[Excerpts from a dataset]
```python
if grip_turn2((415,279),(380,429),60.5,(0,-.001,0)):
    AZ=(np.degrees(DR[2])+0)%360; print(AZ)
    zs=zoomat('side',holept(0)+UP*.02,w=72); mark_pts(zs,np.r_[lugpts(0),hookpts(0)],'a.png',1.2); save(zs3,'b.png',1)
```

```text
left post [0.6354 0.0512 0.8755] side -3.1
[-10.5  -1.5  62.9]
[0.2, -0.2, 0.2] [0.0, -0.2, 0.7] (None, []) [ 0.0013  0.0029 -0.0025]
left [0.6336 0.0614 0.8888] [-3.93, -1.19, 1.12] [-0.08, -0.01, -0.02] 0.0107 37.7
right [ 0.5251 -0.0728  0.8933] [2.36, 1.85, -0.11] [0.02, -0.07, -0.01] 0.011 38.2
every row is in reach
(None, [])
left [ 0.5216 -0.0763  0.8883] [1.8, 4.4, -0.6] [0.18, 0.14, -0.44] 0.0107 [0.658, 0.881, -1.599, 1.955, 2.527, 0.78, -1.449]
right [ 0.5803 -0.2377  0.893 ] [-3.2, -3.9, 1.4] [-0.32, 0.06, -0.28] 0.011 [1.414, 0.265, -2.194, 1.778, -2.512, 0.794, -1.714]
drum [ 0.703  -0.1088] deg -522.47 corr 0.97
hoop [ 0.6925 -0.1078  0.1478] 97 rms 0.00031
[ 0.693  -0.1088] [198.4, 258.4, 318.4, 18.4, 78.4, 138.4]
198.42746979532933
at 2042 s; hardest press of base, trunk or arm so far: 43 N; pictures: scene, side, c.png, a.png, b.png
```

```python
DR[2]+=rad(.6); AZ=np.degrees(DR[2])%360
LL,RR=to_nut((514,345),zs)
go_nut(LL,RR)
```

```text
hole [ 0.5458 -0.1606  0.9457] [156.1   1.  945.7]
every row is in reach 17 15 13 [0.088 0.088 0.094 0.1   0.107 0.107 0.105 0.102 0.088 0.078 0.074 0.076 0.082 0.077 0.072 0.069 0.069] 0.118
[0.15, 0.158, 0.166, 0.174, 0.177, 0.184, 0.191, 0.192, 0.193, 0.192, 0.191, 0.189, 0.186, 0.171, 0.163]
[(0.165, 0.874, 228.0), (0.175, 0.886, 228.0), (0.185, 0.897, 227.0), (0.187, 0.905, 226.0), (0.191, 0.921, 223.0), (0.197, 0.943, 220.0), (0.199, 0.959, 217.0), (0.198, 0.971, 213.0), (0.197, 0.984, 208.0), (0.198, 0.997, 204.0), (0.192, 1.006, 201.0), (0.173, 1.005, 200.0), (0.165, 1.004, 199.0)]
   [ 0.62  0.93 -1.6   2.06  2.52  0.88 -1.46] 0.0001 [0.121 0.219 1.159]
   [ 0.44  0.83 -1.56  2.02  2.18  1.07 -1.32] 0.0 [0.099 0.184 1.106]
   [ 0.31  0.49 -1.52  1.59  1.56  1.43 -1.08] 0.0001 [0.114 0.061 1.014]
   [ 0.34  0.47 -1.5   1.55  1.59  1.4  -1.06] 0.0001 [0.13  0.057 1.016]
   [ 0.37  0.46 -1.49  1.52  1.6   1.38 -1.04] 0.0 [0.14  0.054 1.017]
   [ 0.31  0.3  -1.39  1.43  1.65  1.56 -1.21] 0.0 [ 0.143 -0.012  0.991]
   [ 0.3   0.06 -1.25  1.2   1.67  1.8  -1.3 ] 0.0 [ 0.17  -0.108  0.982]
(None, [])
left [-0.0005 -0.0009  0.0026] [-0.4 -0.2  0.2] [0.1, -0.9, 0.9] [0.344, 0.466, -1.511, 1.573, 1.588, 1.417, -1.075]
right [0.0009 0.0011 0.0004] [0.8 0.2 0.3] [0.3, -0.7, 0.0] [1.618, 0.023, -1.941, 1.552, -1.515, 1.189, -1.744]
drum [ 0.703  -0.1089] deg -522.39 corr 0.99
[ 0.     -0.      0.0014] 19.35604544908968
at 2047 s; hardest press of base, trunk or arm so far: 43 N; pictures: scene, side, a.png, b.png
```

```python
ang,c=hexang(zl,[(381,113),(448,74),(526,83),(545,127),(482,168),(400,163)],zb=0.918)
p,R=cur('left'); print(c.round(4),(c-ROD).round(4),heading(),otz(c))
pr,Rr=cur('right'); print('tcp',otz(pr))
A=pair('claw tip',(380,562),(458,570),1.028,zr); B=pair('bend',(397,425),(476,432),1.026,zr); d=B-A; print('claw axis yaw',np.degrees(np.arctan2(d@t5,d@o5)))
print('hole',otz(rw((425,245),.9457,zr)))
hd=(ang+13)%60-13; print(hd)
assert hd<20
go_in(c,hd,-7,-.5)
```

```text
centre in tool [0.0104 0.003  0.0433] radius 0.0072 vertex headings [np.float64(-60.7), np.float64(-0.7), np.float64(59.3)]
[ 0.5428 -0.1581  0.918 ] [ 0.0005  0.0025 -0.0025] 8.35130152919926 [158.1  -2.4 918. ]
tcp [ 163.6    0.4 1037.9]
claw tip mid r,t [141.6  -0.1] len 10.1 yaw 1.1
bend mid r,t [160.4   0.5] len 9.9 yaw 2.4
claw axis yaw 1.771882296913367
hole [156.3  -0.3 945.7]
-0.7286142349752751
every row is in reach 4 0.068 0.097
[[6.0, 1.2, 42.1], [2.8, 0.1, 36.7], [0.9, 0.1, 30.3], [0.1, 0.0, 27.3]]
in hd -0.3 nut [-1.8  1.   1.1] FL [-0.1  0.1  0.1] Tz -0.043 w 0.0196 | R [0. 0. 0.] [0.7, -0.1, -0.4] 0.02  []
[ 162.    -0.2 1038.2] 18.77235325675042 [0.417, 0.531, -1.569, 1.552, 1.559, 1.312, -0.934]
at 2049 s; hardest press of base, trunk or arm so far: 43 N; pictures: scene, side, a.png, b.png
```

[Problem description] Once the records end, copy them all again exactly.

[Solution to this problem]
```python
if grip_turn2((415,279),(380,429),60.5,(0,-.001,0)):
    AZ=(np.degrees(DR[2])+0)%360; print(AZ)
    zs=zoomat('side',holept(0)+UP*.02,w=72); mark_pts(zs,np.r_[lugpts(0),hookpts(0)],'a.png',1.2); save(zs3,'b.png',1)
```

```text
left post [0.6354 0.0512 0.8755] side -3.1
[-10.5  -1.5  62.9]
[0.2, -0.2, 0.2] [0.0, -0.2, 0.7] (None, []) [ 0.0013  0.0029 -0.0025]
left [0.6336 0.0614 0.8888] [-3.93, -1.19, 1.12] [-0.08, -0.01, -0.02] 0.0107 37.7
right [ 0.5251 -0.0728  0.8933] [2.36, 1.85, -0.11] [0.02, -0.07, -0.01] 0.011 38.2
every row is in reach
(None, [])
left [ 0.5216 -0.0763  0.8883] [1.8, 4.4, -0.6] [0.18, 0.14, -0.44] 0.0107 [0.658, 0.881, -1.599, 1.955, 2.527, 0.78, -1.449]
right [ 0.5803 -0.2377  0.893 ] [-3.2, -3.9, 1.4] [-0.32, 0.06, -0.28] 0.011 [1.414, 0.265, -2.194, 1.778, -2.512, 0.794, -1.714]
drum [ 0.703  -0.1088] deg -522.47 corr 0.97
hoop [ 0.6925 -0.1078  0.1478] 97 rms 0.00031
[ 0.693  -0.1088] [198.4, 258.4, 318.4, 18.4, 78.4, 138.4]
198.42746979532933
at 2042 s; hardest press of base, trunk or arm so far: 43 N; pictures: scene, side, c.png, a.png, b.png
```

```python
DR[2]+=rad(.6); AZ=np.degrees(DR[2])%360
LL,RR=to_nut((514,345),zs)
go_nut(LL,RR)
```

```text
hole [ 0.5458 -0.1606  0.9457] [156.1   1.  945.7]
every row is in reach 17 15 13 [0.088 0.088 0.094 0.1   0.107 0.107 0.105 0.102 0.088 0.078 0.074 0.076 0.082 0.077 0.072 0.069 0.069] 0.118
[0.15, 0.158, 0.166, 0.174, 0.177, 0.184, 0.191, 0.192, 0.193, 0.192, 0.191, 0.189, 0.186, 0.171, 0.163]
[(0.165, 0.874, 228.0), (0.175, 0.886, 228.0), (0.185, 0.897, 227.0), (0.187, 0.905, 226.0), (0.191, 0.921, 223.0), (0.197, 0.943, 220.0), (0.199, 0.959, 217.0), (0.198, 0.971, 213.0), (0.197, 0.984, 208.0), (0.198, 0.997, 204.0), (0.192, 1.006, 201.0), (0.173, 1.005, 200.0), (0.165, 1.004, 199.0)]
   [ 0.62  0.93 -1.6   2.06  2.52  0.88 -1.46] 0.0001 [0.121 0.219 1.159]
   [ 0.44  0.83 -1.56  2.02  2.18  1.07 -1.32] 0.0 [0.099 0.184 1.106]
   [ 0.31  0.49 -1.52  1.59  1.56  1.43 -1.08] 0.0001 [0.114 0.061 1.014]
   [ 0.34  0.47 -1.5   1.55  1.59  1.4  -1.06] 0.0001 [0.13  0.057 1.016]
   [ 0.37  0.46 -1.49  1.52  1.6   1.38 -1.04] 0.0 [0.14  0.054 1.017]
   [ 0.31  0.3  -1.39  1.43  1.65  1.56 -1.21] 0.0 [ 0.143 -0.012  0.991]
   [ 0.3   0.06 -1.25  1.2   1.67  1.8  -1.3 ] 0.0 [ 0.17  -0.108  0.982]
(None, [])
left [-0.0005 -0.0009  0.0026] [-0.4 -0.2  0.2] [0.1, -0.9, 0.9] [0.344, 0.466, -1.511, 1.573, 1.588, 1.417, -1.075]
right [0.0009 0.0011 0.0004] [0.8 0.2 0.3] [0.3, -0.7, 0.0] [1.618, 0.023, -1.941, 1.552, -1.515, 1.189, -1.744]
drum [ 0.703  -0.1089] deg -522.39 corr 0.99
[ 0.     -0.      0.0014] 19.35604544908968
at 2047 s; hardest press of base, trunk or arm so far: 43 N; pictures: scene, side, a.png, b.png
```

```python
ang,c=hexang(zl,[(381,113),(448,74),(526,83),(545,127),(482,168),(400,163)],zb=0.918)
p,R=cur('left'); print(c.round(4),(c-ROD).round(4),heading(),otz(c))
pr,Rr=cur('right'); print('tcp',otz(pr))
A=pair('claw tip',(380,562),(458,570),1.028,zr); B=pair('bend',(397,425),(476,432),1.026,zr); d=B-A; print('claw axis yaw',np.degrees(np.arctan2(d@t5,d@o5)))
print('hole',otz(rw((425,245),.9457,zr)))
hd=(ang+13)%60-13; print(hd)
assert hd<20
go_in(c,hd,-7,-.5)
```

```text
centre in tool [0.0104 0.003  0.0433] radius 0.0072 vertex headings [np.float64(-60.7), np.float64(-0.7), np.float64(59.3)]
[ 0.5428 -0.1581  0.918 ] [ 0.0005  0.0025 -0.0025] 8.35130152919926 [158.1  -2.4 918. ]
tcp [ 163.6    0.4 1037.9]
claw tip mid r,t [141.6  -0.1] len 10.1 yaw 1.1
bend mid r,t [160.4   0.5] len 9.9 yaw 2.4
claw axis yaw 1.771882296913367
hole [156.3  -0.3 945.7]
-0.7286142349752751
every row is in reach 4 0.068 0.097
[[6.0, 1.2, 42.1], [2.8, 0.1, 36.7], [0.9, 0.1, 30.3], [0.1, 0.0, 27.3]]
in hd -0.3 nut [-1.8  1.   1.1] FL [-0.1  0.1  0.1] Tz -0.043 w 0.0196 | R [0. 0. 0.] [0.7, -0.1, -0.4] 0.02  []
[ 162.    -0.2 1038.2] 18.77235325675042 [0.417, 0.531, -1.569, 1.552, 1.559, 1.312, -0.934]
at 2049 s; hardest press of base, trunk or arm so far: 43 N; pictures: scene, side, a.png, b.png
```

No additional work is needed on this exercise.